Written by: Seanan McGuire
Art by: IG Guara
Colors by: Ian Herring
Letterer: VC’s Clayton Cowles
Release Date: June 17, 2020
Price: $3.99
Johnny & Susan Storm are back on Earth- GS, and it’s not looking very pleasant for Ghost- Spider. But why would super powered child star influencers be on Gwen’s bad side? Well, it all gets a bit confusing when it comes down to the details, especially on a story that was thrown into readers hands without a proper conclusion to the first six issues. Gwen is given an ultimatum and seems to have given up something very important to her, with her self proclaimed promise to get it back we conclude this story with no real outline of where Ghost-Spider or this title series is going from here.
I binged issues one through ten in order to get the full story of Gwen this week. I will say, it was harder to find the correct issues, due to the sheer amount of titles Gwen has just being introduce six years ago.

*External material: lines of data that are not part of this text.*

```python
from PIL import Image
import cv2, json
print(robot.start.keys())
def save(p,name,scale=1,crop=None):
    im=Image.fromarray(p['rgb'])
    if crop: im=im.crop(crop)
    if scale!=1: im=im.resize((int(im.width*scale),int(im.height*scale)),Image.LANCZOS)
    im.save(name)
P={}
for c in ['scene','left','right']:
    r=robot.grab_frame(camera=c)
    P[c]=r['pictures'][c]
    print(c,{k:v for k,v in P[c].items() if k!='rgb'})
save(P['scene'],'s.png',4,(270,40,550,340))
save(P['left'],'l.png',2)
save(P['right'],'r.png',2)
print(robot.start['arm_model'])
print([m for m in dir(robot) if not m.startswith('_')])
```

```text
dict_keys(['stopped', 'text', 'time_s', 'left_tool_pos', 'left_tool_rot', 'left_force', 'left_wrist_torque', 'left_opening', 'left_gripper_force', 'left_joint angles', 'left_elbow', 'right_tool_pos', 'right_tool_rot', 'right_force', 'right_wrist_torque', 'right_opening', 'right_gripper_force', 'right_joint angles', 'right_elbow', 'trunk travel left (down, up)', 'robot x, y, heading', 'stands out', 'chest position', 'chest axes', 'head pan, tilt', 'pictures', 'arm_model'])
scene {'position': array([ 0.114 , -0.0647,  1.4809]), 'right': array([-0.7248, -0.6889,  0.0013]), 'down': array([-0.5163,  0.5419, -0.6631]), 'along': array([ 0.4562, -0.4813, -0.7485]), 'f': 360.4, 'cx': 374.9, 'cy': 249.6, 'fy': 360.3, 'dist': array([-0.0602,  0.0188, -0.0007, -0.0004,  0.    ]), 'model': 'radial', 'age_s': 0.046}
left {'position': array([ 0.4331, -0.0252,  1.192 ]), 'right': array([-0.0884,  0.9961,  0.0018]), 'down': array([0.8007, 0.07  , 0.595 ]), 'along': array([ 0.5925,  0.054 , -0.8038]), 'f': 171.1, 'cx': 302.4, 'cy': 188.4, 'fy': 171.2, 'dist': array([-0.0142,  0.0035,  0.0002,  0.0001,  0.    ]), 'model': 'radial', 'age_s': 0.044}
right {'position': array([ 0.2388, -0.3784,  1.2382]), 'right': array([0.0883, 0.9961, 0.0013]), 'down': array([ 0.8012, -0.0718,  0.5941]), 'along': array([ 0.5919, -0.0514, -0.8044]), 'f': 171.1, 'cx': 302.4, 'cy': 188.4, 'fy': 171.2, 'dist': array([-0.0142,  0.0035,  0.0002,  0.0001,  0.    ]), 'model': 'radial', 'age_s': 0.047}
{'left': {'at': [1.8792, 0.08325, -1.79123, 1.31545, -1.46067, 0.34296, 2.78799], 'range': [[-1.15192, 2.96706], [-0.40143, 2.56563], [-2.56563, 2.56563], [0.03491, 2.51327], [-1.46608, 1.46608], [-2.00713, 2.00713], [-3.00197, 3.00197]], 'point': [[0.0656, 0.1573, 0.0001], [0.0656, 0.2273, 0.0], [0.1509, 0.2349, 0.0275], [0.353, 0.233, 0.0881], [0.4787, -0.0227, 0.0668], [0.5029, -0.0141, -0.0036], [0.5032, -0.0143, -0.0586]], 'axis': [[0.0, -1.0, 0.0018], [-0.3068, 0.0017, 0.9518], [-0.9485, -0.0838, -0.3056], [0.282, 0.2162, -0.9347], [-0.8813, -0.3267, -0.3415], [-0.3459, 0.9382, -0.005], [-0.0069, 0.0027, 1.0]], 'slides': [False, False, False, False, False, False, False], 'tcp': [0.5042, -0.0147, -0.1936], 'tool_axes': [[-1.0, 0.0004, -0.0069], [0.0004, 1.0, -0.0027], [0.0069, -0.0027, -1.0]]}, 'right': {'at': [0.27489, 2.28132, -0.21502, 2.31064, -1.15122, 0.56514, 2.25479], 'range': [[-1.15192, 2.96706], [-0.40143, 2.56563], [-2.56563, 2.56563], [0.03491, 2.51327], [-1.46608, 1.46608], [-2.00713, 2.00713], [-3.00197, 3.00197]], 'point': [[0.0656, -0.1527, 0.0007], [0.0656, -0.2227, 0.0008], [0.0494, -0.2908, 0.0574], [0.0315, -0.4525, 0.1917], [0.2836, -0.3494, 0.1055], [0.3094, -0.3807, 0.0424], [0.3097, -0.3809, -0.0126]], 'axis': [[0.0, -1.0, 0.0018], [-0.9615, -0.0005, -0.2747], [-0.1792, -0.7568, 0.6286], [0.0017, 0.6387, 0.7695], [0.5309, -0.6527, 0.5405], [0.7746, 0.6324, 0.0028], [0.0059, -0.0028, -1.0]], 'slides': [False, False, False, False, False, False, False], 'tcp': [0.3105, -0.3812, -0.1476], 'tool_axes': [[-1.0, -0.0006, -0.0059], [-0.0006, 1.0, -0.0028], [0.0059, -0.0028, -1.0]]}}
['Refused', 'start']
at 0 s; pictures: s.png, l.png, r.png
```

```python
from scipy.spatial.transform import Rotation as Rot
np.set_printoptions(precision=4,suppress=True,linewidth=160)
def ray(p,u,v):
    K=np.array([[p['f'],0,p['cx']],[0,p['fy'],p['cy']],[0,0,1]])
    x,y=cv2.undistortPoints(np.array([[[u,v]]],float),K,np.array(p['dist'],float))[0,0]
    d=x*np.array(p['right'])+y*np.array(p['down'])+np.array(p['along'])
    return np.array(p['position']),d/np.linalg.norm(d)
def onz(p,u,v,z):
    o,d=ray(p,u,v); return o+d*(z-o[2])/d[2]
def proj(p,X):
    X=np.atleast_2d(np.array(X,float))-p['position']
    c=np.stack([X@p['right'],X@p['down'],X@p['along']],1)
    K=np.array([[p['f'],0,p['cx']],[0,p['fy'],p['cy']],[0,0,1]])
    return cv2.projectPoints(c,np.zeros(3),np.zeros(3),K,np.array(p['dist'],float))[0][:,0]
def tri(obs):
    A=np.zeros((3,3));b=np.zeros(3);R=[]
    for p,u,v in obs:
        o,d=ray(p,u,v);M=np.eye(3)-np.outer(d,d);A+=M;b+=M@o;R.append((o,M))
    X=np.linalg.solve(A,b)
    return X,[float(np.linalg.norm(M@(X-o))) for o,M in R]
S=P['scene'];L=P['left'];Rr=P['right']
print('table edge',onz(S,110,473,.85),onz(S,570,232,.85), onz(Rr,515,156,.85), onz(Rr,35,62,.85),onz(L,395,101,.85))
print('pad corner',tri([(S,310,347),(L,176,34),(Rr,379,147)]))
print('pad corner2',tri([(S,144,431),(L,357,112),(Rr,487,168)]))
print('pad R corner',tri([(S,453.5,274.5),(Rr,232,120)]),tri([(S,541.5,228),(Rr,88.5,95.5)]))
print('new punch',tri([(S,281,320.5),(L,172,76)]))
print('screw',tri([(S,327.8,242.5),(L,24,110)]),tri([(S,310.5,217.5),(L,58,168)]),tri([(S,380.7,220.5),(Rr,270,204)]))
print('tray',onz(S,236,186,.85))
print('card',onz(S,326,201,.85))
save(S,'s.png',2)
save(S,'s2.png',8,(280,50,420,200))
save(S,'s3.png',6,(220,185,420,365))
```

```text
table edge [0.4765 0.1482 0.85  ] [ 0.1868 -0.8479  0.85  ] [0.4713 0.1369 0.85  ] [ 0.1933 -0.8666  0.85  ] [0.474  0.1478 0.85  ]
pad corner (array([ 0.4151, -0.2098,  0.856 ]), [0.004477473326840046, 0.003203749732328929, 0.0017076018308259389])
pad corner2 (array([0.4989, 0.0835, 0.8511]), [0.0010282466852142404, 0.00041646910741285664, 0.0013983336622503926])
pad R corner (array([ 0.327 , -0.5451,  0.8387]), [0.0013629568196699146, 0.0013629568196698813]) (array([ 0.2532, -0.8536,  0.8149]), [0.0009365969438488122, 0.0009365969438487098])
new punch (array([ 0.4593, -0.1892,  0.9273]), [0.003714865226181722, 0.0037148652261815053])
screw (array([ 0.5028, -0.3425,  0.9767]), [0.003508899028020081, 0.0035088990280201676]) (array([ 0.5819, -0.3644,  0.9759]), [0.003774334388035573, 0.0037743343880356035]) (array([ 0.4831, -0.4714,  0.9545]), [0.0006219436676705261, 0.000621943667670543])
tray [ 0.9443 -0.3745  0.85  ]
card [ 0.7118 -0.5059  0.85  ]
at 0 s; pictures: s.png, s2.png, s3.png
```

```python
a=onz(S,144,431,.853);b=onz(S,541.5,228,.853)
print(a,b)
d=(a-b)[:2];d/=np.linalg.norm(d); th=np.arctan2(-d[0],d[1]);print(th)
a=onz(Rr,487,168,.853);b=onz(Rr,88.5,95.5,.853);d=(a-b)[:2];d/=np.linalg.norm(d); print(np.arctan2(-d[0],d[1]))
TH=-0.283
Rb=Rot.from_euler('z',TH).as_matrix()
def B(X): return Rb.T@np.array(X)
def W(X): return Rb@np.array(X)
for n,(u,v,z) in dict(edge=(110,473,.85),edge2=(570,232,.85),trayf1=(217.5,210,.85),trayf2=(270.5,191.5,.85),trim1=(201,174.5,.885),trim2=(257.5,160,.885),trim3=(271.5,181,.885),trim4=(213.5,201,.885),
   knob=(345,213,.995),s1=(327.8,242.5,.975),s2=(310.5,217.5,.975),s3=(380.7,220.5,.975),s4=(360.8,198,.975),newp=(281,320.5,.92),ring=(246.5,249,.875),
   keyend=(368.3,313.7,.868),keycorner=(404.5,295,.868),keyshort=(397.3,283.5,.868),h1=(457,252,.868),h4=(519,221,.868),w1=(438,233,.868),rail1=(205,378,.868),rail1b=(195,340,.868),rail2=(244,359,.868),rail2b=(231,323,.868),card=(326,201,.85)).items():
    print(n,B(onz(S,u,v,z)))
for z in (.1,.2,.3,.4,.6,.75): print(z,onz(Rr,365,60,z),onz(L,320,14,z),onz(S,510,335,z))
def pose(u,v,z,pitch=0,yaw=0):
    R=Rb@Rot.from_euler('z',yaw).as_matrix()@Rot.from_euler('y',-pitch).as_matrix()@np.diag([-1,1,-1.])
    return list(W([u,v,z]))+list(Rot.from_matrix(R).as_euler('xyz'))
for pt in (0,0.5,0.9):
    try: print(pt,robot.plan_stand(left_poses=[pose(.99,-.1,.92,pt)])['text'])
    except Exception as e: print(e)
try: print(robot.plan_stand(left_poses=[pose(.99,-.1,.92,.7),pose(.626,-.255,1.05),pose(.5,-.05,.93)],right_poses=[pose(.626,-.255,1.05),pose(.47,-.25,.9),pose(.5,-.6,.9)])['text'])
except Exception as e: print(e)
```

The intro to this series was great, story beats were steady and pacing was great, but issue seven the start of this Johnny & Susan story hit the breaks hard on the pacing that Seanan McGuire had set up since issue one. Johnny & Sue shouldn’t be that hard to introduce. I mean, they are classic characters, but with the gray line of a multiverse, McGuire needed something that made this version of the character worth reading. It’s just unfortunate that they weren’t very interesting, well at least with how quickly this story began to move. There’s a lack of motivation and reasoning in Johnny & Susan as they (SPOILERS).
Gwen and her father continue to butt heads in this issue, for the exact same reasons they get after one another in previous issues. This relationship is in a continuous loop of; yelling, understanding, and hugging. McGuire seems to have put this formula together for their relationship just to fill pages in this issue. The big picture in this issue is the encounter with Johnny & Sue which takes seven pages which accomplishes nothing. The encounter ends exactly where it started, a full seven pages just to fill the page count. Now don’t get me wrong since issue five, when IG Guara came into this title, the art has been great. Really fits the tone of the book, and is very pleasant to look at when action is on and off the page.
I am not aware of any reasons McGuire would rush this story, but from the reappearance of the siblings to their “secret origin” shown in this issue, all the way to the ending we see with them and Ghost-Spider. It felt very rushed, the lack of character development destroyed this story. Ghost-Spider is one of the many titles to officially go digital only, which in most cases, seems to be the ticking time bomb to cancellation.
One nitpick: official designation of Ghost-Spider’s homeworld is Earth-65, not Earth-GS.